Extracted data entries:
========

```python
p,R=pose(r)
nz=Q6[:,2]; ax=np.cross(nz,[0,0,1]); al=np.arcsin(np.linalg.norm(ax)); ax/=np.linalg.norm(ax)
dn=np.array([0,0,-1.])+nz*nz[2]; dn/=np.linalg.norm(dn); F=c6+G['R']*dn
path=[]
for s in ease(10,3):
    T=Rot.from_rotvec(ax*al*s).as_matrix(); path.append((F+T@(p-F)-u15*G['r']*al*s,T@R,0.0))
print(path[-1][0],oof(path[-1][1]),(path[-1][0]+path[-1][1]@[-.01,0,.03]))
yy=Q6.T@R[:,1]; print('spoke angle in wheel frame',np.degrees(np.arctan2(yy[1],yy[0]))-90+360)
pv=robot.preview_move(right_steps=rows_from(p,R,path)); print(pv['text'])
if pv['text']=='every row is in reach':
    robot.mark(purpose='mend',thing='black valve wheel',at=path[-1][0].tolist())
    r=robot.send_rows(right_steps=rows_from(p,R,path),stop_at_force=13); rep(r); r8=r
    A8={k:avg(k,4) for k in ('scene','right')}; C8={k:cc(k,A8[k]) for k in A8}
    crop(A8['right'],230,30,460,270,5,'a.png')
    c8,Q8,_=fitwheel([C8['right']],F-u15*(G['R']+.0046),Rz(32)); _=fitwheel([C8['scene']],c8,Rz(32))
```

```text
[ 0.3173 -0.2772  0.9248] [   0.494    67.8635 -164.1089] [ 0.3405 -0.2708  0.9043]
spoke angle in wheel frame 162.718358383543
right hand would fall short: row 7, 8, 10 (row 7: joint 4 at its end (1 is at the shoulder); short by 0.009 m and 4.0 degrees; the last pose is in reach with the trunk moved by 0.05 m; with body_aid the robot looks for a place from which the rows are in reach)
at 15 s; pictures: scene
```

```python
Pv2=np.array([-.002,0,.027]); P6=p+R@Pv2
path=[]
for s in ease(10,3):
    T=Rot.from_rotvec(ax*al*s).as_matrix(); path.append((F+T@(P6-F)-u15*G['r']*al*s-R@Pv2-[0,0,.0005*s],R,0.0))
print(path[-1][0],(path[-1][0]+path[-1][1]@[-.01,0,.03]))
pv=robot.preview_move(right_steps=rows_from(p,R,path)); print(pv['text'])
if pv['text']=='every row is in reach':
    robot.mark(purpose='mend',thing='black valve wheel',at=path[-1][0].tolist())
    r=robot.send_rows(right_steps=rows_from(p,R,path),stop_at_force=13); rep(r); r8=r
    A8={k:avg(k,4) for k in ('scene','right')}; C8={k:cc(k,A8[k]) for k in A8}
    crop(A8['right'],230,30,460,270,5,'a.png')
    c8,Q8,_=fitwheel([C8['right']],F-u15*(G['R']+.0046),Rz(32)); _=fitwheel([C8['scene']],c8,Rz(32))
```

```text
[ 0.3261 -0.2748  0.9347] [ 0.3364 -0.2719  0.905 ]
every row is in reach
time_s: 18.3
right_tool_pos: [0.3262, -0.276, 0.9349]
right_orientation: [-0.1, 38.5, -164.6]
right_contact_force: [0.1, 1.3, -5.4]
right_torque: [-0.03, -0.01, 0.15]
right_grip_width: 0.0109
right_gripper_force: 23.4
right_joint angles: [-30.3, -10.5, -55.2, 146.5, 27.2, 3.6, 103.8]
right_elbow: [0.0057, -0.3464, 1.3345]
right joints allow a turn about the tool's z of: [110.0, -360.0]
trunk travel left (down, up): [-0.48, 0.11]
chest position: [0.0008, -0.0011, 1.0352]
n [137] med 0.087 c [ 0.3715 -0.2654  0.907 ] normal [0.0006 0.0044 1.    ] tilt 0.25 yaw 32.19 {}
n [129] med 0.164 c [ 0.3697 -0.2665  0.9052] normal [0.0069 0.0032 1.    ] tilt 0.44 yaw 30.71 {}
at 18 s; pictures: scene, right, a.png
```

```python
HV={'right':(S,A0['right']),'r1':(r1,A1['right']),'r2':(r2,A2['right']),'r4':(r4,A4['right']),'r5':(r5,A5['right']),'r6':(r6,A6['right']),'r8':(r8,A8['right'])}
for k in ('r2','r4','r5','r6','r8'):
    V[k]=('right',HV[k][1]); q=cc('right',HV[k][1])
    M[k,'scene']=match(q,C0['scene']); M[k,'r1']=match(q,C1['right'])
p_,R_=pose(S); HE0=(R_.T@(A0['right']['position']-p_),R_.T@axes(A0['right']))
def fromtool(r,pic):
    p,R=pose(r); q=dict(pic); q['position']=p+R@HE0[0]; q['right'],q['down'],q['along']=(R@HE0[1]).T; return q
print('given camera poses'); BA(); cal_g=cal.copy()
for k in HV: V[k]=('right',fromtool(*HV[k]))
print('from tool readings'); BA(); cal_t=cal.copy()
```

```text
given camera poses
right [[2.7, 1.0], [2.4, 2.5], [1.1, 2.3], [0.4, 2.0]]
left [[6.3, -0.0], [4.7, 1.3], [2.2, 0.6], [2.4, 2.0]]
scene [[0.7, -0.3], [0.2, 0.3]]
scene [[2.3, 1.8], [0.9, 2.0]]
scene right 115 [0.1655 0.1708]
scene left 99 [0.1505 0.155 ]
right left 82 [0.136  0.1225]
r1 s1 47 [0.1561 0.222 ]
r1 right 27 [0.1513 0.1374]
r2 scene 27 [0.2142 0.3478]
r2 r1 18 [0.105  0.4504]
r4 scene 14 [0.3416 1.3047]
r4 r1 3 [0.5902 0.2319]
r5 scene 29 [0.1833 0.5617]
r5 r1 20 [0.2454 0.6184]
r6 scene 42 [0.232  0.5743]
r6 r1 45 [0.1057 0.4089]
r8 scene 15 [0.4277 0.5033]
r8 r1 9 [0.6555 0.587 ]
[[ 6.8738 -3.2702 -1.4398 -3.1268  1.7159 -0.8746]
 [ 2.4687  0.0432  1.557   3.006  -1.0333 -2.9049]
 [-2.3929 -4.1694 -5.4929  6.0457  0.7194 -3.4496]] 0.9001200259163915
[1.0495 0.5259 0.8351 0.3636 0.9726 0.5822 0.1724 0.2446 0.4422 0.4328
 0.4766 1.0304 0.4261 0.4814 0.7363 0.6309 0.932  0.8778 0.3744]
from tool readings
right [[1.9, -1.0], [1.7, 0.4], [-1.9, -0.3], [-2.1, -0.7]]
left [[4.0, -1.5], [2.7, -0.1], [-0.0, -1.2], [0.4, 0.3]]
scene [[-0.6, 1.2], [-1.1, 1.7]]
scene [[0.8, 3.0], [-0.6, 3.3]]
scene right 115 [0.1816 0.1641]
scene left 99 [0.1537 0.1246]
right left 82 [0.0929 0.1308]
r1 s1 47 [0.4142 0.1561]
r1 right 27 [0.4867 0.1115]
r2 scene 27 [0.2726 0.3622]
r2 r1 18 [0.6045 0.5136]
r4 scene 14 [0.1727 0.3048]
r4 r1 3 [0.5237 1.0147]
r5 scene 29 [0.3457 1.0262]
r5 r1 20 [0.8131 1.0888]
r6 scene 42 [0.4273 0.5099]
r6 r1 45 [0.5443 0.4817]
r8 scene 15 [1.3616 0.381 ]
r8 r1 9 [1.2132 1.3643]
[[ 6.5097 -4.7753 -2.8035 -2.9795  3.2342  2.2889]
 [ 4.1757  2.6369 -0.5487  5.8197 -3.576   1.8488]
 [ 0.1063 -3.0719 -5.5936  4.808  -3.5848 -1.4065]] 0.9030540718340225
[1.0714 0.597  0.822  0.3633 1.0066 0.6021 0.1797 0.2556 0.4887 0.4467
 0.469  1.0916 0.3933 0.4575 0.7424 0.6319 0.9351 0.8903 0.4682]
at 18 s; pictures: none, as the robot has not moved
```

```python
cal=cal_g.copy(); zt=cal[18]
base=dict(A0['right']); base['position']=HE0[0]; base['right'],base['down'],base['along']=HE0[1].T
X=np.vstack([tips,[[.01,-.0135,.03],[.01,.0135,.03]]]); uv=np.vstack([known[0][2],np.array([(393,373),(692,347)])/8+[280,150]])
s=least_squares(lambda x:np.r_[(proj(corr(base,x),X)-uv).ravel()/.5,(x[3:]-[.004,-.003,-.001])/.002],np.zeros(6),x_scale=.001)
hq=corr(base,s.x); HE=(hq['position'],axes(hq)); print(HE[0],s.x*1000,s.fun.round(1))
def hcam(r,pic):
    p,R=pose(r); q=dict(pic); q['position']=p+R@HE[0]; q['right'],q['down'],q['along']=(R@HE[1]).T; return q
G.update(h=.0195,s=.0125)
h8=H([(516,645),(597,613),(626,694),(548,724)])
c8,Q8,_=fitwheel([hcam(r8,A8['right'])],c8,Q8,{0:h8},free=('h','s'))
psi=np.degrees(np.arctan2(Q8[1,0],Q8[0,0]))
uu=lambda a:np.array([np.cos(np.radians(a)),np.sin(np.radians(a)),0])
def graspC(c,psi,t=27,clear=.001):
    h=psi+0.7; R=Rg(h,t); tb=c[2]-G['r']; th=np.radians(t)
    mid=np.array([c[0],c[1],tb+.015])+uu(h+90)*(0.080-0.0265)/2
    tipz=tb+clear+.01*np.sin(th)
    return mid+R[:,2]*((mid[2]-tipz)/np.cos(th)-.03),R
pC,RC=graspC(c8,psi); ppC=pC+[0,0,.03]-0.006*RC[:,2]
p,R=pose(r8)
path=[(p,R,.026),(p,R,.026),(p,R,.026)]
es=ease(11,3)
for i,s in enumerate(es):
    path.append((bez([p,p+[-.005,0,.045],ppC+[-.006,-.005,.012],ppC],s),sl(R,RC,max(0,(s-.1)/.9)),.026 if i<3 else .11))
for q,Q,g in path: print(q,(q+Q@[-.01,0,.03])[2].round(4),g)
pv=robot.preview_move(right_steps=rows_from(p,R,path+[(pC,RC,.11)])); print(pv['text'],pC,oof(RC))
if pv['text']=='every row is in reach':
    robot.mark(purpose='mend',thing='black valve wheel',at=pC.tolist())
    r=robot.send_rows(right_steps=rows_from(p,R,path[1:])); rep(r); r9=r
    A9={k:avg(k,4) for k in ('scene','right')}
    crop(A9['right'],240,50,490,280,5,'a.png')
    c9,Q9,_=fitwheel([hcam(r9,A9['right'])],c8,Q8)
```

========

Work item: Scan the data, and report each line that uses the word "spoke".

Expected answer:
yy=Q6.T@R[:,1]; print('spoke angle in wheel frame',np.degrees(np.arctan2(yy[1],yy[0]))-90+360)
spoke angle in wheel frame 162.718358383543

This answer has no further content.